The Cisco pressing, so beloved by the gentleman above, also happens to be a good example of a Pass/Fail record. We describe Pass/Fail records this way:
Some records are so wrong, or so lacking in qualities that are crucial to the sound — qualities typically found in abundance on the right vintage pressings — that the advocates for these records, reviewers and audiophiles alike, have clearly failed to judge them accurately.
Tea for the Tillerman on the new 45 may be substandard in almost every way, but it is not a Pass/Fail pressing. It lacks one thing above all others, Tubey Magic, so if your system has an abundance of that quality, the way many vintage tube systems do, the new pressing may be quite listenable and enjoyable. Those whose systems can play the record and not notice this important shortcoming are not exactly failing. Audiophiles of this persuasion most likely have a system that is heavily colored and not very revealing, but it is not a system that is hopeless.

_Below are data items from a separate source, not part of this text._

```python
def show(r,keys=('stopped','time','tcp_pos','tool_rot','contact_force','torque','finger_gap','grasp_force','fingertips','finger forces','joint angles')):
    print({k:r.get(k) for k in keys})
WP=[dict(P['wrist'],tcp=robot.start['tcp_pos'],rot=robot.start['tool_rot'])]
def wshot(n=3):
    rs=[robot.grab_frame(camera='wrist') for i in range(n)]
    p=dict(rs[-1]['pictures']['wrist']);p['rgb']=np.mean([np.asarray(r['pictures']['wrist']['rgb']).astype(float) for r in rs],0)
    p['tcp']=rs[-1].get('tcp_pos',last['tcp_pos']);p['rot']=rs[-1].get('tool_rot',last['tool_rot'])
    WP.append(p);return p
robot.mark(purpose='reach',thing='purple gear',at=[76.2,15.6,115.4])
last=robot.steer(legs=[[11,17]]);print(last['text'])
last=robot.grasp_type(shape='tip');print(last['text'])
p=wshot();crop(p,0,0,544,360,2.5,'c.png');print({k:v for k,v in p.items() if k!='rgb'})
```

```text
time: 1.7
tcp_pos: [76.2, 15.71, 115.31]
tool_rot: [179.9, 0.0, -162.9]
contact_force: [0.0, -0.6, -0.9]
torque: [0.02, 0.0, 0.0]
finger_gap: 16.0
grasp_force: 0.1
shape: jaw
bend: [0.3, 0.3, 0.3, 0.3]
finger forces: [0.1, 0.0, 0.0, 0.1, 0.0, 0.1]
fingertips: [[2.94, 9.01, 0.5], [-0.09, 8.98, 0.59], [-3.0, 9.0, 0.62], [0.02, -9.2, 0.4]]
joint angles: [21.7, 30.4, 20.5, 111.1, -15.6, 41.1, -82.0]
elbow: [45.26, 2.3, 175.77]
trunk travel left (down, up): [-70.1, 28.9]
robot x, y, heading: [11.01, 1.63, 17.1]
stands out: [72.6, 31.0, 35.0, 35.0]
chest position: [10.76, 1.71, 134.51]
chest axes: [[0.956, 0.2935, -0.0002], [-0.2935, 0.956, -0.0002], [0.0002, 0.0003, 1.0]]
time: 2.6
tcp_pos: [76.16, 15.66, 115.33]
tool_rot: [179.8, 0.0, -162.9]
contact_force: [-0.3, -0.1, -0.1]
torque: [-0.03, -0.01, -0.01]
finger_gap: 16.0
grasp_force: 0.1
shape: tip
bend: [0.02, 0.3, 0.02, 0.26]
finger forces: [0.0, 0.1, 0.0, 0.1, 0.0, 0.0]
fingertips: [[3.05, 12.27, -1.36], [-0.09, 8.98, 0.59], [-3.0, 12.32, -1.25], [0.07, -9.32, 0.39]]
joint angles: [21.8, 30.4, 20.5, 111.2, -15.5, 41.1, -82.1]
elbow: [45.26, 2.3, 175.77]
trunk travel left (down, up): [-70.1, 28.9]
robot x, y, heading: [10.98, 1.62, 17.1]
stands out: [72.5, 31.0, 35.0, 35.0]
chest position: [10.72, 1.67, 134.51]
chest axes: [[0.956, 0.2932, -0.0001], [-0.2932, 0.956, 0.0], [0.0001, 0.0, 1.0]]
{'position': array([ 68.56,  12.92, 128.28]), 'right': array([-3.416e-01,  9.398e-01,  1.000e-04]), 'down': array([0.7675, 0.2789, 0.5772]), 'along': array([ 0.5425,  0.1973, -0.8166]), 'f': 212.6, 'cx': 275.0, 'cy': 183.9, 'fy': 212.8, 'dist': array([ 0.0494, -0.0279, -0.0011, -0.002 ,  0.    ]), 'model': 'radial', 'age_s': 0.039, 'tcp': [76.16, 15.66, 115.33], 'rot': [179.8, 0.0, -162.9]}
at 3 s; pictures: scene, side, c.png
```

A system that can play the MoFi of Aja without revealing to the listener how risibly wrong it is is clearly on another level of bad entirely, and that we would characterize as a failing system. My system in the ’80s played the MoFi just fine. Looking back on it now, I realize my system was doing more wrong than right. Over the next forty years I worked hard to make it right. It is at the heart of everything we do here at Better Records. Without it there could be no Hot Stampers.
The value of identifying such records is simply this: if you know anyone, or come across anyone, that has anything nice to say about records that are as awful as the ones on this list, you should know that such a person cannot tell a good record from a bad one, and therefore nothing they say about anything on the subject of either audio or records will be of any real value to you if you care about good sound.
Our video maker above fits neatly into this category. Why is he talking about better and worse versions of Aja when he clearly cannot tell the good ones from the bad ones? Why indeed.
When you sit down to play ten or twelve copies of an album, one right after the other, patterns in the sound are going to emerge from that experience, patterns which would be very likely to pass unnoticed when playing one copy against another or two over the course of the twenty or thirty minutes it would take to do it.
In the case of this album, the pattern we perceived was simply this: About one or two out of that dozen or so will have punchy, solid, rich, deep bass. (There is a huge amount of bass on the recording so recognizing those special copies is not the least bit difficult if you have a full-range speaker and a properly treated room.)
About one or two copies really get the top end right, which is easily heard when the cymbals splash dynamically, with their harmonics intact, and they extend high about the rest of the soundfield (just the way they do in live music).
Fewer copies have an extended top end compared to those with tight punchy bass by the way.
Like so many Mastering Lab tube-mastered records from the era, most copies tend to be somewhat smooth.
Only one copy had both the best bass and the best highs. All the other copies fell short in one or both of these areas.
Think about it: if you do your home shootouts with three or four or even five copies of an album, what are the chances that:
1. You will detect this pattern? Or, 2. That you will run into the one copy that does it all?
This is precisely the reason we have taken the concept of doing comparisons between pressings to an entirely new level.
It’s the only way to find the outliers in the group, the “thin tails” as the statisticians like to call them. (More on outliers here.)
These very special White Hot Stamper pressings are the kind of game-changers that more than make up for all the hassle and expense of seriously good analog.
They can take your stereo, and your listening experience, to a place no other records can.